= Missile Boat (wargame) =

Board wargame published in 1974

Missile Boat, subtitled "Tactical Combat On, Over and Beneath the Sea 1964-1984", is a board game published by Rand Game Associates (RGA) in 1974 that simulates naval combat using ships and weaponry from the mid-1960s to the mid-1980s.

==Description==
Missile Boat is a board wargame of tactical naval combat for two players in which each player controls from one to three ships. The rules cover naval capabilities and weaponry of the time, including electronics, missiles, wire torpedoes, aircraft support and submarines.

Depending on the scenario chosen, players each control between one and three ships. Ships and weaponry are historically accurate for scenarios set in the 1960s and early 1970s; capabilities, technology and weaponry for the scenarios set in the future — the late 1970s and early 1980s — are projected.

The original game required use of a Turn Recorder (a turn record track for up to 30 turns) and TAC Cards (6 white cards and 6 red cards numbered from 1–6) that were not sold with the game. In order to play the game without these, players have to devise replacements for both.

==Publication history==
In 1974, rather than selling individual games in stores or via mail-order, RGA decided to sell a series of wargames via subscription. Players who subscribed to the series titled "Command Series, Volume I" received the first game packaged in a cardstock double LP folio as well as a large box with enough room to store the entire series of nine games. A "Universal Command Series Package" was also sent to subscribers that contained a Universal Turn Recorder, TAC Cards, and a six-sided die. Subsequent folio games then arrived every six weeks. Lee vs. Meade was the first game in this subscription series, and other games included Cambrai, 1917: The First Blitzkrieg, Invasion: Sicily – Alexander vs Kesselring, Napoleon's Last Campaigns, The War of the Worlds II, and Missile Boat.
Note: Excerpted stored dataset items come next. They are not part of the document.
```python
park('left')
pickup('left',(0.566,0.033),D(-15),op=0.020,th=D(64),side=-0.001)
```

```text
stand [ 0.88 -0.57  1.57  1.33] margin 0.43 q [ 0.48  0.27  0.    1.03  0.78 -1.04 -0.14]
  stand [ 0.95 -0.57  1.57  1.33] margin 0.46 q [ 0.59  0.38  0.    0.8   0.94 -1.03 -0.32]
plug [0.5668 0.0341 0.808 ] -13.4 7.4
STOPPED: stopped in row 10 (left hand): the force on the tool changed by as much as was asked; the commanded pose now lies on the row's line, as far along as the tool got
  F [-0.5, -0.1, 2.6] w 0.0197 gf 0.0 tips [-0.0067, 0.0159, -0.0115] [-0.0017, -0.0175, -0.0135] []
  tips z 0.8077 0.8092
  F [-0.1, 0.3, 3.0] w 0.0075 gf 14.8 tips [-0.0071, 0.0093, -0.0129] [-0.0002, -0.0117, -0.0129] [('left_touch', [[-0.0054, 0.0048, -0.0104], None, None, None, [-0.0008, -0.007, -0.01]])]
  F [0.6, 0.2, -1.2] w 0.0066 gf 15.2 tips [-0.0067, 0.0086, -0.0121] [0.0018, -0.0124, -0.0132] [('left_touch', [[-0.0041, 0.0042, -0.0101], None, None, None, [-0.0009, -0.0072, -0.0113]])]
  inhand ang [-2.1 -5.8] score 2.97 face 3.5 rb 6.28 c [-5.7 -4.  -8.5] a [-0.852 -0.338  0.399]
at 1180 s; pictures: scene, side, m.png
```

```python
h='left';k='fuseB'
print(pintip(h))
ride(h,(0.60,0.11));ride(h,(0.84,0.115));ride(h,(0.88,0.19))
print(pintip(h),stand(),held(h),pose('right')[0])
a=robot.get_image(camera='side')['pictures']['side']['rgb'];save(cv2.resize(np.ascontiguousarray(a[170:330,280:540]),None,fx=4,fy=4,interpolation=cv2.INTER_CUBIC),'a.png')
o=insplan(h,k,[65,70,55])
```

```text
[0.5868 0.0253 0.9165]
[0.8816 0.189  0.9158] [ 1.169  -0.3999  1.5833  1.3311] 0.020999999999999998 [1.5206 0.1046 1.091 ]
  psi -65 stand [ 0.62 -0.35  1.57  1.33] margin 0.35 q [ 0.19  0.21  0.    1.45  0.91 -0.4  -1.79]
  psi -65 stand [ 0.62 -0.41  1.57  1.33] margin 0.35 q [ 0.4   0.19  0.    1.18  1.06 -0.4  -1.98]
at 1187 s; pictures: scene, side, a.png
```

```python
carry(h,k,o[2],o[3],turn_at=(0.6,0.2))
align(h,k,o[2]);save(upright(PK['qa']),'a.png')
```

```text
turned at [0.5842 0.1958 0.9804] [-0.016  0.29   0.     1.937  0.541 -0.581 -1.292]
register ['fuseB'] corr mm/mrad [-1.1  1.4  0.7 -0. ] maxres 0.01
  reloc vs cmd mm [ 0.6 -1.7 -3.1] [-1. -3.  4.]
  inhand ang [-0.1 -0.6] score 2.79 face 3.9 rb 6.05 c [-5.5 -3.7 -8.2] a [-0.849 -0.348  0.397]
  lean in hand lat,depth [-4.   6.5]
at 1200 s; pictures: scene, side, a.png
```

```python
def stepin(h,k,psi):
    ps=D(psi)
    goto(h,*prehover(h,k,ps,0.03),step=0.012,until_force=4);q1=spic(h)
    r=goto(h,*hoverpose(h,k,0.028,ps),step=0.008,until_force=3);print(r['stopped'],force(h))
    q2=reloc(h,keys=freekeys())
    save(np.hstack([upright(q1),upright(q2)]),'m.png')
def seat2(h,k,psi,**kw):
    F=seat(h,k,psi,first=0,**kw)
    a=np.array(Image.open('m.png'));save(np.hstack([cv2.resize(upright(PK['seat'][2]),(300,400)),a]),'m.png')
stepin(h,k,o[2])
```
The latter was designed by David Isby, with artwork by Al Zygier.

==Reception==
In a 1976 poll conducted by Simulations Publications Inc. (SPI) to determine the most popular board wargames in North America, Missile Boat placed a dismal 159th out of 202 games.

In his 1977 book The Comprehensive Guide to Board Wargaming, Nick Palmer noted that random luck rather than tactics played too high a role in the game, saying, "the game is interesting as a simulation, but weak on skill; in particular, there is a silly version of a combat matrix in which [...] the interaction with one's opponent's choice is random, so one choice is as good as another." Palmer concluded that this game was "Mainly suitable for players with a special interest in current naval combat."

Thirty years after its publication, Joe Scoleri wrote in Issue 17 of Simulacrum that this was "A lot of game in a small package." He noted the simplicity of the game system, commenting, "Low rules density and straightforward mechanics promise a fast and fun game." But he also warned that these individual games did not come with the "Universal Command Series Package" that had been sent to subscribers of the "Command Series, Volume I", and in order to play this game, players would have to construct a Turn Recorder and TAC Cards.